Existiram, e ainda existem, correntes de pensamento e debate que se debruçaram sobre a situação de estilhaçamento do sujeito. Dentre possíveis e outras tantas relegadas ao esquecimento vale destacar o papel dos existencialistas e irracionalistas; no primeiro caso o foco se dá no sujeito, suas aflições, angústias, anseios, desejos, incompletude e enfrentamentos consigo mesmo e com os outros. Já em relação aos irracionalistas, o que se coloca em questão são os limites de validade dos postulados de veracidade, eficiência e neutralidade, de modo a provar sua condição corruptível, limitação e insuficiência frente aos seus próprios fundamentos.

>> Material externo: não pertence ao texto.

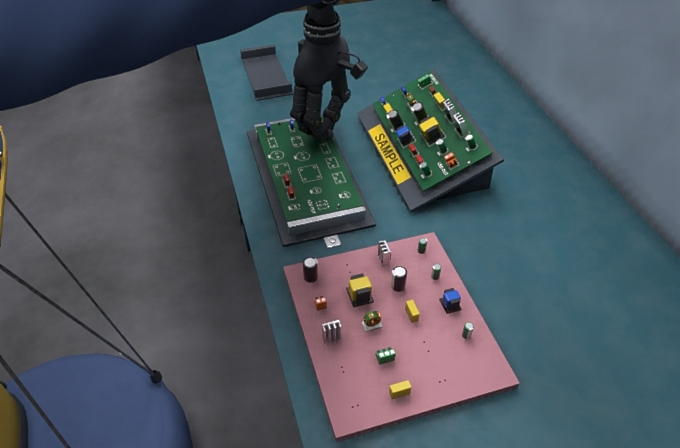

Mas, nada se iguala às fronteiras finais lançadas pelos existencialistas, na estruturação das bases do niilismo, na admissão da falta de finalidade e poderio da causalidade a resultante inerente do existir, adentrando em estágios propícios e em argumentos de proficuidade da morte como via para, senão superar, ao menos findar o curso extinção do sentido do viver, sem necessariamente recorrer ao suicídio para a se chegar a este objetivo.
A linguagem escolhida por Teófilo foi a visual, por seus rascunhos, desenhos e imagens. No entanto, a temática da solidão, da náusea contemporânea, e da esquizofrenia do nosso mundo aparece em outras mídias e representações. Alguns exemplos são Mad World do Tears for Fears, Pare o Mundo que eu quero descer de Raul Seixas, O Silêncio das Estrelas de Lenine, Dogs do Pink Floyd; pinturas como O Grito (Skrik) Edvard Munch, Guernica de Pablo Picasso e Angustia do Homem Primitivo de Cândido Portinari; e mais recentemente até mesmo séries de TV tem se arriscado nestas discussões como a niilista True Detective, Breaking Bad e a inesperada A Menina Sem Qualidades.
E, assim como podemos ver na obra e exposição de Teófilo, em conjunto com suas falas, a busca pelo sentido e seu não encontro levam o indivíduo à contemplação da nadificação, já que ao despir-se de todos os sistemas sígnicos, simbólicos, icônicos, emocionais, espirituais, científicos e, principalmente sociais, seria capaz de haver uma sustentação existencial para esta escolha? Os estilhaços da mimese social, compõem-nos, e em sua ausência, aguentaríamos uma possível nudez da falta de propósito no viver? Estes são algumas das antinomias lançadas em o Sujeito Estilhaçado, cabendo para cada ser humano, em sua singularidade ou coletividade, admoestar ou não estas assertivas, a depender do resguardo das consequências em sobre tal decisão.
REFERÊNCIAS:
TEÓFILO, João. Exposição Sujeito Estilhaçado. Biblioteca Nacional, Brasília. 2012.